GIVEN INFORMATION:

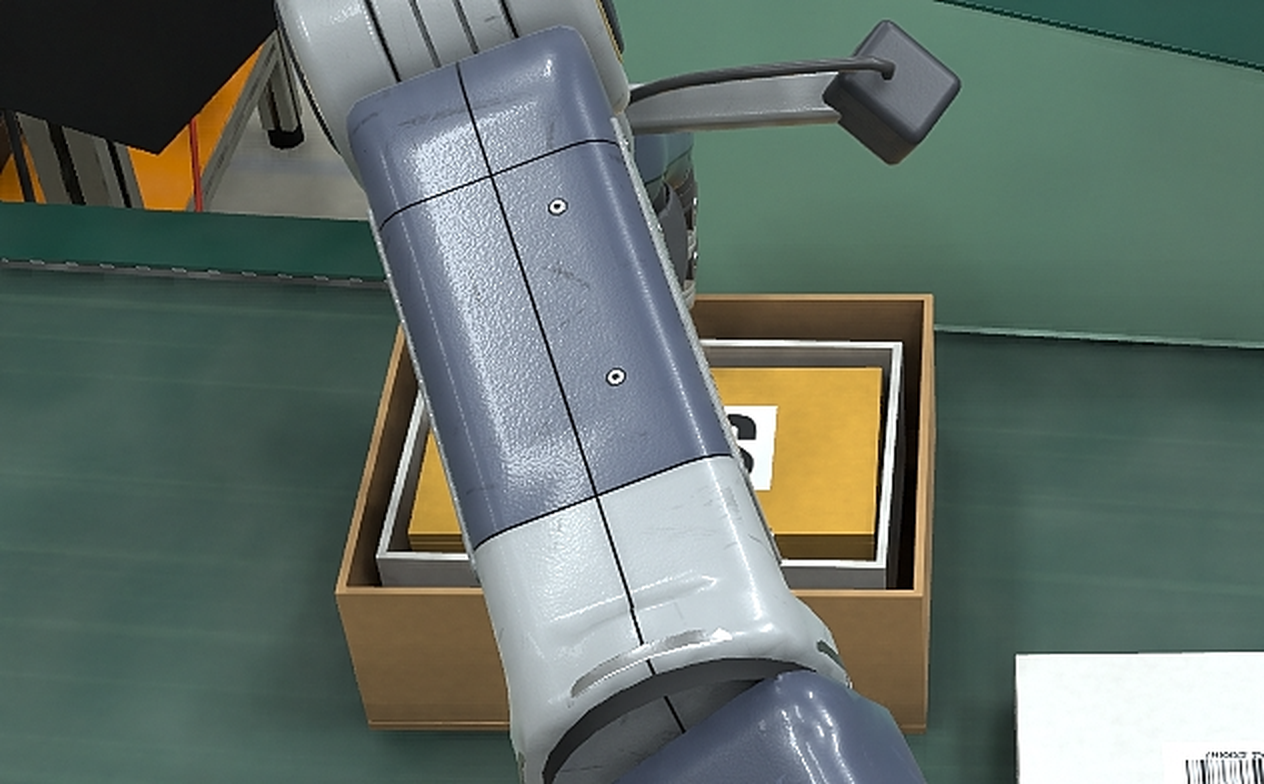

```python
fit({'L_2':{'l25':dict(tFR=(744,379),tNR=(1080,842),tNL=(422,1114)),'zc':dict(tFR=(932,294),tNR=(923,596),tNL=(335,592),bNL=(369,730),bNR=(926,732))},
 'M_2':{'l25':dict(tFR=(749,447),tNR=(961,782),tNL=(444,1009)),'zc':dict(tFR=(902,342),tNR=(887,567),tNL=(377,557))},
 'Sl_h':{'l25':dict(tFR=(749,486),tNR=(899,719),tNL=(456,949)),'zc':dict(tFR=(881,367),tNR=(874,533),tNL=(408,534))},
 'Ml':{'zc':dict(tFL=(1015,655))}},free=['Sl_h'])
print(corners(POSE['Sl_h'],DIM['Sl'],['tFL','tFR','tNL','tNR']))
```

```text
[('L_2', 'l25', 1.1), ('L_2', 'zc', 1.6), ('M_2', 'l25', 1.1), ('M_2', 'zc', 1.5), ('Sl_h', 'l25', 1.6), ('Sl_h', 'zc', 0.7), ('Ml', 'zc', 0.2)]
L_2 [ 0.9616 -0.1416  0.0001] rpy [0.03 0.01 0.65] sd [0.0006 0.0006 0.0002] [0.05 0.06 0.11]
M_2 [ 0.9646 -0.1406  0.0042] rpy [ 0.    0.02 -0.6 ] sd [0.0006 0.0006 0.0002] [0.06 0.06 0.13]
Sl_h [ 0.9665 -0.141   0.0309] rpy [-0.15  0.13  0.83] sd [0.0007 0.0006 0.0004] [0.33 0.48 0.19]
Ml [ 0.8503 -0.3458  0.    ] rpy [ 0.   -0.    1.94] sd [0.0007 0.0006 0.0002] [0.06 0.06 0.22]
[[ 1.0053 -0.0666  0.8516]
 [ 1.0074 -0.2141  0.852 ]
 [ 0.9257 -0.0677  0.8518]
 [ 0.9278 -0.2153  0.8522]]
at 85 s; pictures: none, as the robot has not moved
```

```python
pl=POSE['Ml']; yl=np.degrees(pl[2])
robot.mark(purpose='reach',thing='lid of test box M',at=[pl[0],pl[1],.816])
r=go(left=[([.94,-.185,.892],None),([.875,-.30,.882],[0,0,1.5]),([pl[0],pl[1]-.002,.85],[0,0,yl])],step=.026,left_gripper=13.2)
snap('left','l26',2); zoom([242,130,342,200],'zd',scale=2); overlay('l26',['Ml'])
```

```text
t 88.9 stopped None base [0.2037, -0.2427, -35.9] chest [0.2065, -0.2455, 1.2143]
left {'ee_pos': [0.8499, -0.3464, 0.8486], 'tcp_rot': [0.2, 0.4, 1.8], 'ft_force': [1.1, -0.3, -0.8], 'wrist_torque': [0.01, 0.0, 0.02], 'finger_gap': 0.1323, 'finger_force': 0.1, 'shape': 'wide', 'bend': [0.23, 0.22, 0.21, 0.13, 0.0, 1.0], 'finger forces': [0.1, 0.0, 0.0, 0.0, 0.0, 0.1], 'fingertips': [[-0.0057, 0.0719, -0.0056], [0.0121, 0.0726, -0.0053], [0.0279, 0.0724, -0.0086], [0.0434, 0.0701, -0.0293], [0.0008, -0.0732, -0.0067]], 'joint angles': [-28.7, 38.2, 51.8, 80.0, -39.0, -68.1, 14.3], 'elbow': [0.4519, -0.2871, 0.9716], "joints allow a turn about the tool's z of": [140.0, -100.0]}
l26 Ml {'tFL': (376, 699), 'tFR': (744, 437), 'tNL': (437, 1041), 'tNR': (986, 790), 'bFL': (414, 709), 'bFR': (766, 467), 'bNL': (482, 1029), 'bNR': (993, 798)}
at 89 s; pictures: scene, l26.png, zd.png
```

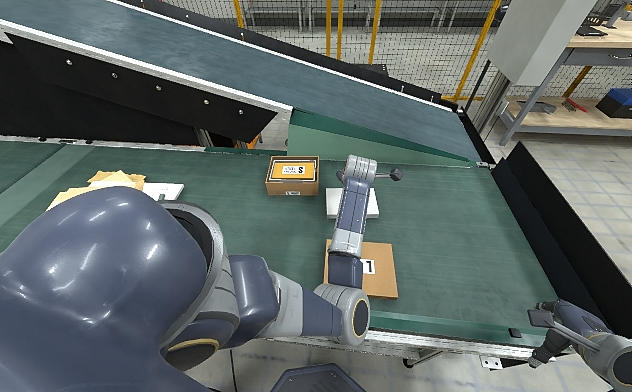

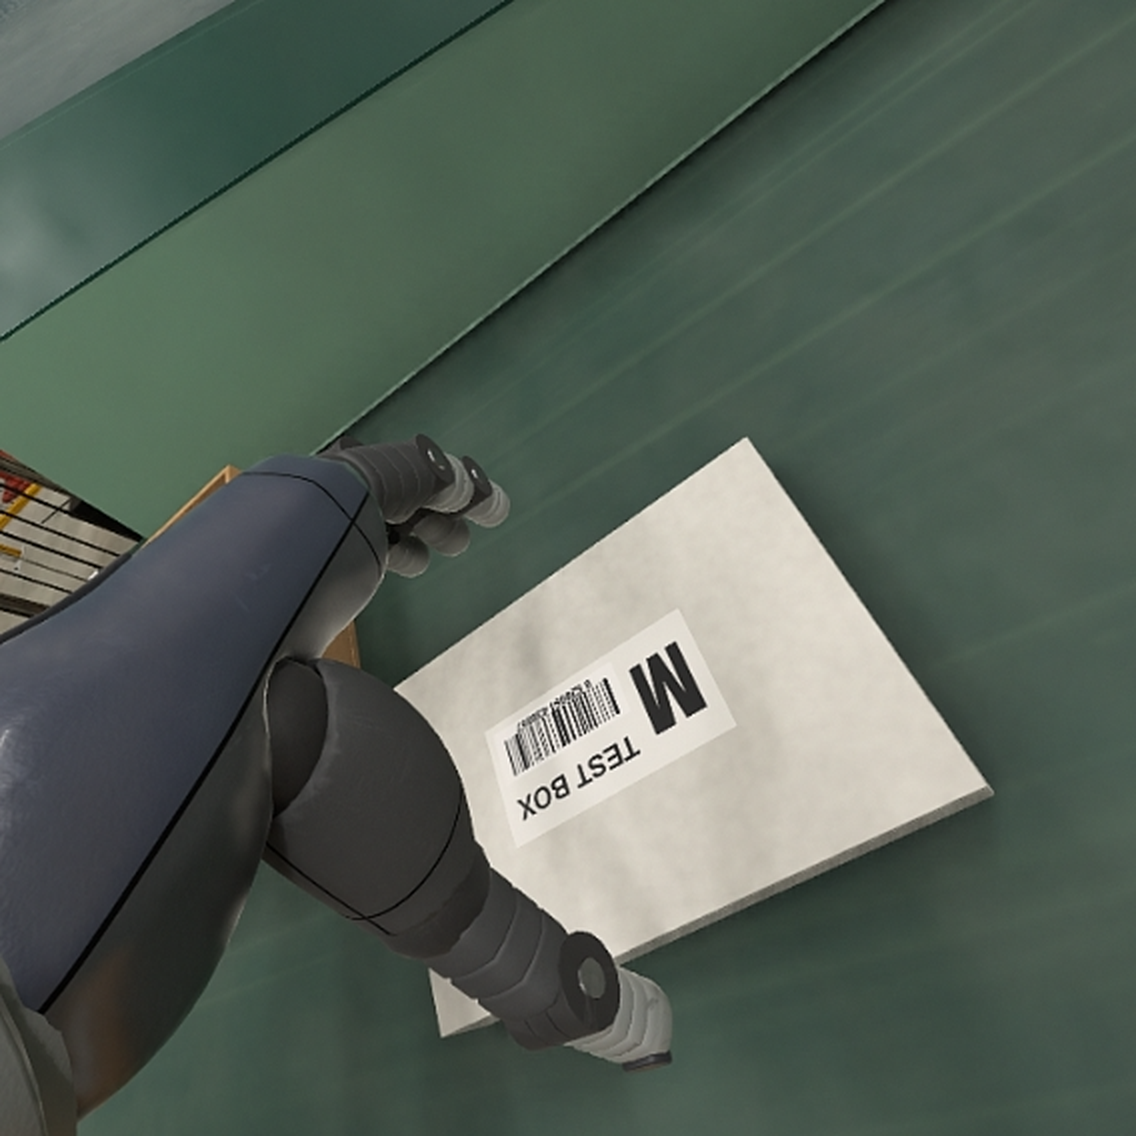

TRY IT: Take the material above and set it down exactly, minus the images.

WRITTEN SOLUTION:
```python
fit({'L_2':{'l25':dict(tFR=(744,379),tNR=(1080,842),tNL=(422,1114)),'zc':dict(tFR=(932,294),tNR=(923,596),tNL=(335,592),bNL=(369,730),bNR=(926,732))},
 'M_2':{'l25':dict(tFR=(749,447),tNR=(961,782),tNL=(444,1009)),'zc':dict(tFR=(902,342),tNR=(887,567),tNL=(377,557))},
 'Sl_h':{'l25':dict(tFR=(749,486),tNR=(899,719),tNL=(456,949)),'zc':dict(tFR=(881,367),tNR=(874,533),tNL=(408,534))},
 'Ml':{'zc':dict(tFL=(1015,655))}},free=['Sl_h'])
print(corners(POSE['Sl_h'],DIM['Sl'],['tFL','tFR','tNL','tNR']))
```

```text
[('L_2', 'l25', 1.1), ('L_2', 'zc', 1.6), ('M_2', 'l25', 1.1), ('M_2', 'zc', 1.5), ('Sl_h', 'l25', 1.6), ('Sl_h', 'zc', 0.7), ('Ml', 'zc', 0.2)]
L_2 [ 0.9616 -0.1416  0.0001] rpy [0.03 0.01 0.65] sd [0.0006 0.0006 0.0002] [0.05 0.06 0.11]
M_2 [ 0.9646 -0.1406  0.0042] rpy [ 0.    0.02 -0.6 ] sd [0.0006 0.0006 0.0002] [0.06 0.06 0.13]
Sl_h [ 0.9665 -0.141   0.0309] rpy [-0.15  0.13  0.83] sd [0.0007 0.0006 0.0004] [0.33 0.48 0.19]
Ml [ 0.8503 -0.3458  0.    ] rpy [ 0.   -0.    1.94] sd [0.0007 0.0006 0.0002] [0.06 0.06 0.22]
[[ 1.0053 -0.0666  0.8516]
 [ 1.0074 -0.2141  0.852 ]
 [ 0.9257 -0.0677  0.8518]
 [ 0.9278 -0.2153  0.8522]]
at 85 s; pictures: none, as the robot has not moved
```

```python
pl=POSE['Ml']; yl=np.degrees(pl[2])
robot.mark(purpose='reach',thing='lid of test box M',at=[pl[0],pl[1],.816])
r=go(left=[([.94,-.185,.892],None),([.875,-.30,.882],[0,0,1.5]),([pl[0],pl[1]-.002,.85],[0,0,yl])],step=.026,left_gripper=13.2)
snap('left','l26',2); zoom([242,130,342,200],'zd',scale=2); overlay('l26',['Ml'])
```

```text
t 88.9 stopped None base [0.2037, -0.2427, -35.9] chest [0.2065, -0.2455, 1.2143]
left {'ee_pos': [0.8499, -0.3464, 0.8486], 'tcp_rot': [0.2, 0.4, 1.8], 'ft_force': [1.1, -0.3, -0.8], 'wrist_torque': [0.01, 0.0, 0.02], 'finger_gap': 0.1323, 'finger_force': 0.1, 'shape': 'wide', 'bend': [0.23, 0.22, 0.21, 0.13, 0.0, 1.0], 'finger forces': [0.1, 0.0, 0.0, 0.0, 0.0, 0.1], 'fingertips': [[-0.0057, 0.0719, -0.0056], [0.0121, 0.0726, -0.0053], [0.0279, 0.0724, -0.0086], [0.0434, 0.0701, -0.0293], [0.0008, -0.0732, -0.0067]], 'joint angles': [-28.7, 38.2, 51.8, 80.0, -39.0, -68.1, 14.3], 'elbow': [0.4519, -0.2871, 0.9716], "joints allow a turn about the tool's z of": [140.0, -100.0]}
l26 Ml {'tFL': (376, 699), 'tFR': (744, 437), 'tNL': (437, 1041), 'tNR': (986, 790), 'bFL': (414, 709), 'bFR': (766, 467), 'bNL': (482, 1029), 'bNR': (993, 798)}
at 89 s; pictures: scene, l26.png, zd.png
```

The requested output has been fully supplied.